Résumé de la décision
La décision du Conseil d'État concerne la demande de suspension de l'exécution d'une sanction disciplinaire infligée à M. A..., qui a été sanctionné pour des faits survenus alors qu'il était détenu. Le juge des référés du tribunal administratif de Marseille avait initialement ordonné la suspension de la mesure de déclassement de M. A... de son emploi d'auxiliaire, considérant que l'urgence justifiait une telle mesure. Cependant, la garde des sceaux, ministre de la justice, a formé un pourvoi en cassation contre cette ordonnance. Le Conseil d'État a annulé l'ordonnance du juge des référés, constatant que la condition d'urgence n'était pas remplie et a rejeté les conclusions de M. A... relatives à la suspension.
Arguments pertinents
1. Absence d'urgente justification :
Le Conseil d'État souligne que M. A... ne peut plus justifier l'urgence de la suspension en raison de l'audience se tenant le 14 mai 2018, car celle-ci avait déjà eu lieu. De plus, les arguments relatifs au risque d'oisiveté et de perte de revenus n'étaient pas suffisamment étayés.
Citation : « En premier lieu, et en tout état de cause, M. A... ne peut plus, pour justifier de la condition d'urgence, invoquer le préjudice grave et immédiat que cette sanction risquerait de porter à ses intérêts dans le cadre de son procès pénal. »
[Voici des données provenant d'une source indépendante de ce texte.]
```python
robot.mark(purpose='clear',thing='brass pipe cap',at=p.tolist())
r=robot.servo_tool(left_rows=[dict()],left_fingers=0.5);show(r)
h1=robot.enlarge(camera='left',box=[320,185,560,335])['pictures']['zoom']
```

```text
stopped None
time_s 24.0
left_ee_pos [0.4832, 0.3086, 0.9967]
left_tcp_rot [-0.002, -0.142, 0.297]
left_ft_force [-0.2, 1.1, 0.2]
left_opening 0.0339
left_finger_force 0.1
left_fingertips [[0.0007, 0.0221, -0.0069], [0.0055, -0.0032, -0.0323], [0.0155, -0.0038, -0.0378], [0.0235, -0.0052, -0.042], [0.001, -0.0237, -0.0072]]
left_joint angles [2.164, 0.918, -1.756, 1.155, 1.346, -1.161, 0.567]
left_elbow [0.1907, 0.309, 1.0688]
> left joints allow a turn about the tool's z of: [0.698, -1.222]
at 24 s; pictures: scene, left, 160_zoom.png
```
2. Non-remplissage de la condition d'urgence :
La condition d'urgence, exigée par l'article L. 521-1 du code de justice administrative, n'est pas remplie en raison de l'absence de circonstances particulières justifiant une urgence.
Citation : « Il s’ensuit que la condition d'urgence prévue par l'article L. 521-1 du code de justice administrative n'est pas remplie. »
3. Inutilité d'examiner le doute sur la légalité :
Le Conseil d'État précise qu'il n'est pas nécessaire d'examiner le moyen relatif au doute sérieux quant à la légalité de la sanction, étant donné que la condition d'urgence n'était pas satisfaite.
Citation : « Il résulte de ce qui précède que, sans qu'il soit besoin de se prononcer sur l'existence d'un doute sérieux sur la légalité de la sanction de déclassement d'emploi, les conclusions tendant à la suspension de son exécution doivent être rejetées. »
Interprétations et citations légales
1. Article L. 521-1 du code de justice administrative :
Cet article permet au juge des référés d'ordonner la suspension de l'exécution d'une décision administrative lorsque l'urgence le justifie et que la légalité de la décision est contestée. La décision revient à appréhender cette urgence de manière concrète.
Citation : « Quand une décision administrative, même de rejet, fait l'objet d'une requête en annulation ou en réformation, le juge des référés, saisi d'une demande en ce sens, peut ordonner la suspension de l'exécution de cette décision, ou de certains de ses effets, lorsque l'urgence le justifie... »
2. Code de procédure pénale et Code de justice administrative :
Bien que ces textes de loi sont mentionnés dans le cadre de la procédure, le Conseil d'État s'est focalisé sur la nécessité de justifier l'urgence plutôt que sur les spécificités de la décision dossier par dossier.
Cela implique que le juge des référés doit scrutiniser non seulement la légalité mais aussi le contexte opérationnel de la sanction pour évaluer si une mesure de suspension est pertinente dans un cadre urgent.
Cette décision met ainsi en exergue la rigueur que doit appliquer le juge des référés dans l'évaluation des demandes de suspension d'exécution, tant sur le plan de l'urgence que sur la légalité des mesures contestées.